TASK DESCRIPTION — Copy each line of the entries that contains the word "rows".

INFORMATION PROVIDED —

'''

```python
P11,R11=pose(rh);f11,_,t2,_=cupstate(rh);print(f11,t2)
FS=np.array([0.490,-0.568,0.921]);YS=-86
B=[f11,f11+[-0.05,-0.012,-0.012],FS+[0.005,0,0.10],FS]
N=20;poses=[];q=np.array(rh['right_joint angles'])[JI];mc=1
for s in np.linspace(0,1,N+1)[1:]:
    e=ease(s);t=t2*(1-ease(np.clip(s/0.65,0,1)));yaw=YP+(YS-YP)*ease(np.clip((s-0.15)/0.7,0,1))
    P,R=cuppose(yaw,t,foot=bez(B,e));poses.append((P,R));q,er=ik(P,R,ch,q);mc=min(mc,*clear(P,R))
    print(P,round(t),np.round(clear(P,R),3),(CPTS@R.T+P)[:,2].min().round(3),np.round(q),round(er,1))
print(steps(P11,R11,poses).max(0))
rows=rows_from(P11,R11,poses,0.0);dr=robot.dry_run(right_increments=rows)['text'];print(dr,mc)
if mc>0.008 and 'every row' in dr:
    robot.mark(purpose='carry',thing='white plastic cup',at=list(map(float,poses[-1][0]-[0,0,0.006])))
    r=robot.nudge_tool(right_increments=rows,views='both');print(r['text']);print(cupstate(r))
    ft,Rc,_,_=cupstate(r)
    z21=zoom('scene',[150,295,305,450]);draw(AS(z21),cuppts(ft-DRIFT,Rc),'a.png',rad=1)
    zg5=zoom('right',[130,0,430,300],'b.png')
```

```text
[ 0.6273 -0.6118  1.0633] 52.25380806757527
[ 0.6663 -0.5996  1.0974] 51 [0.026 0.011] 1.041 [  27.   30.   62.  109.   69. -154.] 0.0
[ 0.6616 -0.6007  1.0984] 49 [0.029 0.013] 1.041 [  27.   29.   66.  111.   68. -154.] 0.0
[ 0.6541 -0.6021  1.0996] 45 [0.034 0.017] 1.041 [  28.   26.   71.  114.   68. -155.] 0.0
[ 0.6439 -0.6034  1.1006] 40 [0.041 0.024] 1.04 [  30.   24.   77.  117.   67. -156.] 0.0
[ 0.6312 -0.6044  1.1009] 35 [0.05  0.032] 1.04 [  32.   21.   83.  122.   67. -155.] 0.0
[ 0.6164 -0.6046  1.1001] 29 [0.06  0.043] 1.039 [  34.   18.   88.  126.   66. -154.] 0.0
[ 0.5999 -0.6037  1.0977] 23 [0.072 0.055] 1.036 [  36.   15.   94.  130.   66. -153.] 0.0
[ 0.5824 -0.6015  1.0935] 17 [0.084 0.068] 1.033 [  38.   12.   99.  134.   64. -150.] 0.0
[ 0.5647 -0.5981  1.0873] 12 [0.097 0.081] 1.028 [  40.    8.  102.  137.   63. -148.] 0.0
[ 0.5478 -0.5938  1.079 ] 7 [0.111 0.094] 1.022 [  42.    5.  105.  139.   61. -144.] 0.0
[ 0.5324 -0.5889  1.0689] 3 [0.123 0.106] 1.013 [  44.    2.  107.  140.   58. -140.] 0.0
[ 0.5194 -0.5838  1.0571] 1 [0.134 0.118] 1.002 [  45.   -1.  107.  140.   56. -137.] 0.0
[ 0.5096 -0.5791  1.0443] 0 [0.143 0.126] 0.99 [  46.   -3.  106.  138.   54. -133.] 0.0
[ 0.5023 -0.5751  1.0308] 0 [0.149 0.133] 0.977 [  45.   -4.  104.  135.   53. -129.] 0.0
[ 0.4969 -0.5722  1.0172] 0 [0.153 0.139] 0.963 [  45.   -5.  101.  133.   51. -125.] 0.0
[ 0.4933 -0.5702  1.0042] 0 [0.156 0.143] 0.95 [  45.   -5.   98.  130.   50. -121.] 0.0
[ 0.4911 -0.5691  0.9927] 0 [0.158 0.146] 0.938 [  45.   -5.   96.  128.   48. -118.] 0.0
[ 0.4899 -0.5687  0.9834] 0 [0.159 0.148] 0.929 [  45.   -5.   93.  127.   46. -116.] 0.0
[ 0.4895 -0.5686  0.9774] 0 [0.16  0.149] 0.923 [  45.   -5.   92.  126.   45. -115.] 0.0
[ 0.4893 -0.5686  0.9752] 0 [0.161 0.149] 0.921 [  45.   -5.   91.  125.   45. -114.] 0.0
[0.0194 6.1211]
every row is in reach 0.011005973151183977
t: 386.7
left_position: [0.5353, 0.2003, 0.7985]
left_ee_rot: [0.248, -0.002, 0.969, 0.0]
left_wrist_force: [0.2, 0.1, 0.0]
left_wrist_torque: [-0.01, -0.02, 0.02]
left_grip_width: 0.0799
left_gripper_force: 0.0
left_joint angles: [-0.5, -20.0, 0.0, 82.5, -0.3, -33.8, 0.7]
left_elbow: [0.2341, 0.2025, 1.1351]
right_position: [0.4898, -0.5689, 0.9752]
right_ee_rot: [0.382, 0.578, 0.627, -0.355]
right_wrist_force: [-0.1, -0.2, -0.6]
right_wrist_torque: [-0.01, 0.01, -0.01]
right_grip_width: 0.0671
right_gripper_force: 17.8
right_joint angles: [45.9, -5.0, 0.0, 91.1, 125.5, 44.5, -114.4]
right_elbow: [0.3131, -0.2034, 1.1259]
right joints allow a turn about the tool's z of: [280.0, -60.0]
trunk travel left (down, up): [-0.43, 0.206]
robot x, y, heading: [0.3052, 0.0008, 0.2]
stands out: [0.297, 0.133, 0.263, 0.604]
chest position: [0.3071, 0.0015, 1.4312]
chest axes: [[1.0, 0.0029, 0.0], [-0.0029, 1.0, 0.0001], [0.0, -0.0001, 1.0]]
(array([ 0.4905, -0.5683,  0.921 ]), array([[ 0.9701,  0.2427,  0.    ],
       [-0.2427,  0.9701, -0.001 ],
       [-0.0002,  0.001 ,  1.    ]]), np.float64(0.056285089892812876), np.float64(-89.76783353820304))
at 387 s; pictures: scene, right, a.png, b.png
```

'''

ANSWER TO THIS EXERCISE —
rows=rows_from(P11,R11,poses,0.0);dr=robot.dry_run(right_increments=rows)['text'];print(dr,mc)
    r=robot.nudge_tool(right_increments=rows,views='both');print(r['text']);print(cupstate(r))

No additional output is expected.